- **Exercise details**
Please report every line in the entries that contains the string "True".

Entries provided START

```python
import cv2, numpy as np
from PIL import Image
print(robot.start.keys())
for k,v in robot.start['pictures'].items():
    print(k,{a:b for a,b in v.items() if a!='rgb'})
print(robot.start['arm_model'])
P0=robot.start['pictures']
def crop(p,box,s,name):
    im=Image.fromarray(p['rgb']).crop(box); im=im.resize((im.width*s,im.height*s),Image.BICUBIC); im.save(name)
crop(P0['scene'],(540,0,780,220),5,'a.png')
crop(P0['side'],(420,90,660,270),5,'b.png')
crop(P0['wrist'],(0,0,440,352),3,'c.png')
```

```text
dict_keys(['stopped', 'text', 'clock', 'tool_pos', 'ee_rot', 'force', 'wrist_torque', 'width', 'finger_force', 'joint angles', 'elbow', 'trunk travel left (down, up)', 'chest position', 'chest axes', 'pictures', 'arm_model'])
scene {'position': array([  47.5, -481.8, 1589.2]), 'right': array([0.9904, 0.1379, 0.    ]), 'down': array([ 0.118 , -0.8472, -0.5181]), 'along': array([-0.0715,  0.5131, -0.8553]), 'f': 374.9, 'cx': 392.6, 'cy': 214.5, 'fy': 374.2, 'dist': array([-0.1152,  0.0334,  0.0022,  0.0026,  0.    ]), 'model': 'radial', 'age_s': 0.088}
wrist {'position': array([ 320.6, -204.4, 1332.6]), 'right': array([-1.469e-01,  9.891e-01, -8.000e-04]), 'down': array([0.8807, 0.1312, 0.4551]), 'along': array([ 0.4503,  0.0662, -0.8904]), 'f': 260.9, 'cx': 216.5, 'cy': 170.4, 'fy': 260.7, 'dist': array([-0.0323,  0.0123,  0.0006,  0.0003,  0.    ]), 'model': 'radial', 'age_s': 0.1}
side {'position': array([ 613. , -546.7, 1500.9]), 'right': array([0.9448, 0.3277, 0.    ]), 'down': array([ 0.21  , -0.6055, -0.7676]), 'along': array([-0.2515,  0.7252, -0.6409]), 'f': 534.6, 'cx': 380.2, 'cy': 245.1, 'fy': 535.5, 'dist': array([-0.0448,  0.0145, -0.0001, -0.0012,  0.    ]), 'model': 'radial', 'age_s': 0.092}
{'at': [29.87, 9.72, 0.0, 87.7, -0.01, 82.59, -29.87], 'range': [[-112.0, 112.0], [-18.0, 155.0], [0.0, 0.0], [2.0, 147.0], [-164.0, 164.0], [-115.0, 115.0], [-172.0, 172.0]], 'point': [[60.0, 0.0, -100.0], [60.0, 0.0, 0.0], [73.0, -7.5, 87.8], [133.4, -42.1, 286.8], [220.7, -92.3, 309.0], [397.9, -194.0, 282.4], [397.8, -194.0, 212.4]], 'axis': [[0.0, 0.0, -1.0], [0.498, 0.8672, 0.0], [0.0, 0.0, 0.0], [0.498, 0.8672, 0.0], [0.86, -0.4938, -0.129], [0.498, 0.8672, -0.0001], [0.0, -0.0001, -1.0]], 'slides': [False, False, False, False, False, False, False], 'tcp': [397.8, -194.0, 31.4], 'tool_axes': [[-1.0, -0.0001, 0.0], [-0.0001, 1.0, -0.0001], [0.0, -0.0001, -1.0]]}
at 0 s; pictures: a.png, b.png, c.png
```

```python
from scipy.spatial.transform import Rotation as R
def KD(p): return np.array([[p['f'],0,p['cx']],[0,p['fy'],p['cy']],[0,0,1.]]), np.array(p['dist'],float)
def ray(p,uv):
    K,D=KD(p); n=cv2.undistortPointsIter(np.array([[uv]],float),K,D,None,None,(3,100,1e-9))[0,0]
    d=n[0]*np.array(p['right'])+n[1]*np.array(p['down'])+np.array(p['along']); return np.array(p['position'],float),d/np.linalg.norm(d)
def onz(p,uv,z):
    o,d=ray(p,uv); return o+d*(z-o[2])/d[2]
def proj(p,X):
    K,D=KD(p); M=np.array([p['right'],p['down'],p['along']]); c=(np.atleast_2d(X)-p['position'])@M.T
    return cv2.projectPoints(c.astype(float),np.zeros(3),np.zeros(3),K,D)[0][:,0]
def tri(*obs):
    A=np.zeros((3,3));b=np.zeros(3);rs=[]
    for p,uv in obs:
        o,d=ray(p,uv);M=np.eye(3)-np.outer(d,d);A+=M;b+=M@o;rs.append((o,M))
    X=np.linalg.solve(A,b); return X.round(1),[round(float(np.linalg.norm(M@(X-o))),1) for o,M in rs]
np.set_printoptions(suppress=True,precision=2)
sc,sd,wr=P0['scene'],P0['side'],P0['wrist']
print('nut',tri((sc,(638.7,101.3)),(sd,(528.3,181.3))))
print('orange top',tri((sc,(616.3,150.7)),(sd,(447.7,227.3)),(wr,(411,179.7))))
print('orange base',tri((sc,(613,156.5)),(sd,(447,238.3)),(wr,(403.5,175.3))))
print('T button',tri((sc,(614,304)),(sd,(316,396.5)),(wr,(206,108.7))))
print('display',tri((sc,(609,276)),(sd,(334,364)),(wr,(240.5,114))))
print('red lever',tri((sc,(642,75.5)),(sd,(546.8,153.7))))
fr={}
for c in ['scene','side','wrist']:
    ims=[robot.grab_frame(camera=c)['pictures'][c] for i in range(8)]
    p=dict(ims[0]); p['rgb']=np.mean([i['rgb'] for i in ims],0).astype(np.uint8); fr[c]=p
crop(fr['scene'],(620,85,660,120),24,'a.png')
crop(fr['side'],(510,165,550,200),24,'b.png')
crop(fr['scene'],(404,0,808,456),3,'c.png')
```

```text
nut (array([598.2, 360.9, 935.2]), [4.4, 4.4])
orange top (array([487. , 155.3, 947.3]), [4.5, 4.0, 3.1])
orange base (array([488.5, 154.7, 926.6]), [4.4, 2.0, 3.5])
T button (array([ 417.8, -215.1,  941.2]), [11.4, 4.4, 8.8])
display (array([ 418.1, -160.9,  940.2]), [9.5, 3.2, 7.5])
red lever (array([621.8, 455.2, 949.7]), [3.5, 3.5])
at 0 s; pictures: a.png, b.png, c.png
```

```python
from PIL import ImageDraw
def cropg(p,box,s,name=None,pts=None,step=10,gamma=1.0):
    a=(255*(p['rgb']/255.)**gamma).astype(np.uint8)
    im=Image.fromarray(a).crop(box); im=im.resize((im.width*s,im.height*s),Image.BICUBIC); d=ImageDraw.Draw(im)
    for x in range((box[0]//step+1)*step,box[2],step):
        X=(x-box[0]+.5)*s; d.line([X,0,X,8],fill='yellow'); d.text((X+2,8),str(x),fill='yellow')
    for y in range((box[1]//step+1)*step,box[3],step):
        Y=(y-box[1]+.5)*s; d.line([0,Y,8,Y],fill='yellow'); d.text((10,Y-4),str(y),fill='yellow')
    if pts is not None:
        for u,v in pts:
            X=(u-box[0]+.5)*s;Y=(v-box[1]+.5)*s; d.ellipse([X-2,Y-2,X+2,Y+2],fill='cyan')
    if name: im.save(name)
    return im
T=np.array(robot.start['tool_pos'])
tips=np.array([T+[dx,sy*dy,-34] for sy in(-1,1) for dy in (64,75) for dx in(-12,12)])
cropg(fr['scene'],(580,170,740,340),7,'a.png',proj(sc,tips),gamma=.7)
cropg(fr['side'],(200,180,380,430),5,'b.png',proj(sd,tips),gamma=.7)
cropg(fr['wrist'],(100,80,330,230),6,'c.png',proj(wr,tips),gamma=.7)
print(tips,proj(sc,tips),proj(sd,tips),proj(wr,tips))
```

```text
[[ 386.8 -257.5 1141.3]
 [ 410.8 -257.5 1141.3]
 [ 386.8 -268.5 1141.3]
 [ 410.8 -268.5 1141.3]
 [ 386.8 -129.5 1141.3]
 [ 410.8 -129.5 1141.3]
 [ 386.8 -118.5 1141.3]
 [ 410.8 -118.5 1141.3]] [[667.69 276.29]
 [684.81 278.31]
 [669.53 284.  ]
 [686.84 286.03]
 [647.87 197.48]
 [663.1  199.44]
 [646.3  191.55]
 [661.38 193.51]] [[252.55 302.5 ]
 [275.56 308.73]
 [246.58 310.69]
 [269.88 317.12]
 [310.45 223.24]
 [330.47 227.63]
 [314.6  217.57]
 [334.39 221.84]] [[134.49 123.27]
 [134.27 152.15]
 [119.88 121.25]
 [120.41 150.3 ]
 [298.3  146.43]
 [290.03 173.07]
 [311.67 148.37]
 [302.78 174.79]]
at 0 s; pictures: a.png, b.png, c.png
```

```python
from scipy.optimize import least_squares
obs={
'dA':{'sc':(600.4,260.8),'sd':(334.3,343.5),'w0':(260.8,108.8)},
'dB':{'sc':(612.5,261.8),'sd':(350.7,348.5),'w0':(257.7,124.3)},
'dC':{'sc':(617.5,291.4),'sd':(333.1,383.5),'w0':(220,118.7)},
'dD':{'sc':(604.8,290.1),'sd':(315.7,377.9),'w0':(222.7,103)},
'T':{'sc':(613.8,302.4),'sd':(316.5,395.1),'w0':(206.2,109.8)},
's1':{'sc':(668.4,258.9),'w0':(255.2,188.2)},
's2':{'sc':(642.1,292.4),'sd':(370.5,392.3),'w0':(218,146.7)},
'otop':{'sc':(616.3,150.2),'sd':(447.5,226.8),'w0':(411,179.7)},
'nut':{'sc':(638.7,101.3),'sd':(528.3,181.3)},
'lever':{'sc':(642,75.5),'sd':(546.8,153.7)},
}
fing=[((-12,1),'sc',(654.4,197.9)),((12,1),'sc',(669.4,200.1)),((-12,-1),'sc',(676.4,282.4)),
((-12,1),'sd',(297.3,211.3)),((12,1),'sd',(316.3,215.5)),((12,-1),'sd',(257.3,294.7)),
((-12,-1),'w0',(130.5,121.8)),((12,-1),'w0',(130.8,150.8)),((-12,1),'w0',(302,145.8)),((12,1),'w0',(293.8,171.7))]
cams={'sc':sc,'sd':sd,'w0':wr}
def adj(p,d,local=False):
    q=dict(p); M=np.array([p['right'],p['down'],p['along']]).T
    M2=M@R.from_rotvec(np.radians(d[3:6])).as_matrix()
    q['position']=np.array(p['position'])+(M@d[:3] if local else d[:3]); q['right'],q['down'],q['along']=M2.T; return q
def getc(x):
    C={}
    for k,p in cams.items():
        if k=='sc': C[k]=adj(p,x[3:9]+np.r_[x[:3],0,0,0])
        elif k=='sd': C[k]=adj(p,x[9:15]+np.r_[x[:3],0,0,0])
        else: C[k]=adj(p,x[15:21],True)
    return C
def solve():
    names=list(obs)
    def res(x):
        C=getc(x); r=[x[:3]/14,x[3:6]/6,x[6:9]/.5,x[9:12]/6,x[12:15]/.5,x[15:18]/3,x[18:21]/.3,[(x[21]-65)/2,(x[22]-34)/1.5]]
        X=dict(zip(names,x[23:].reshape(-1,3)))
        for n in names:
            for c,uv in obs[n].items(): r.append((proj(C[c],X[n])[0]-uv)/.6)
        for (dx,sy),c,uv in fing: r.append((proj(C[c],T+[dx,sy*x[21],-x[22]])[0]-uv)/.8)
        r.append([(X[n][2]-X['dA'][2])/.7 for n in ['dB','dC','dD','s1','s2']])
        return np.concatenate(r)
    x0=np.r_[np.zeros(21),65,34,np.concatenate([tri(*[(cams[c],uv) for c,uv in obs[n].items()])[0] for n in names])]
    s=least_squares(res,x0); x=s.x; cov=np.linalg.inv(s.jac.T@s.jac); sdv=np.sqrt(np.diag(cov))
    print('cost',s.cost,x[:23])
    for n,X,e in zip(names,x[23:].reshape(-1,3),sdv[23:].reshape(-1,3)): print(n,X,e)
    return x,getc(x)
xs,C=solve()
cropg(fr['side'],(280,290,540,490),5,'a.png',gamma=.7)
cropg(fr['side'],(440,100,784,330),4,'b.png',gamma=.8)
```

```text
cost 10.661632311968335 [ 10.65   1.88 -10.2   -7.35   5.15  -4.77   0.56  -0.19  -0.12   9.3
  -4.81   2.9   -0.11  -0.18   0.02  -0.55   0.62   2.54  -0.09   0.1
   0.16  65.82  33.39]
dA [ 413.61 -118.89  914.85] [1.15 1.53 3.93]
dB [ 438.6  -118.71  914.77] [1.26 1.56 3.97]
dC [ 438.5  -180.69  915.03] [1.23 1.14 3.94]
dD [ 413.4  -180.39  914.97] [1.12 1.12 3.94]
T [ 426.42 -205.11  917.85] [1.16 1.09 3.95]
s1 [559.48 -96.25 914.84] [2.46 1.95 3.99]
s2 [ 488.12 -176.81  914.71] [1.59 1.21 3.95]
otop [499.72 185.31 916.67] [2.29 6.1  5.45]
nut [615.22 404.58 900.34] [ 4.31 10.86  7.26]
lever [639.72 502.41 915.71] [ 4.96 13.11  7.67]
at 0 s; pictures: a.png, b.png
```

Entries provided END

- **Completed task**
np.set_printoptions(suppress=True,precision=2)
        else: C[k]=adj(p,x[15:21],True)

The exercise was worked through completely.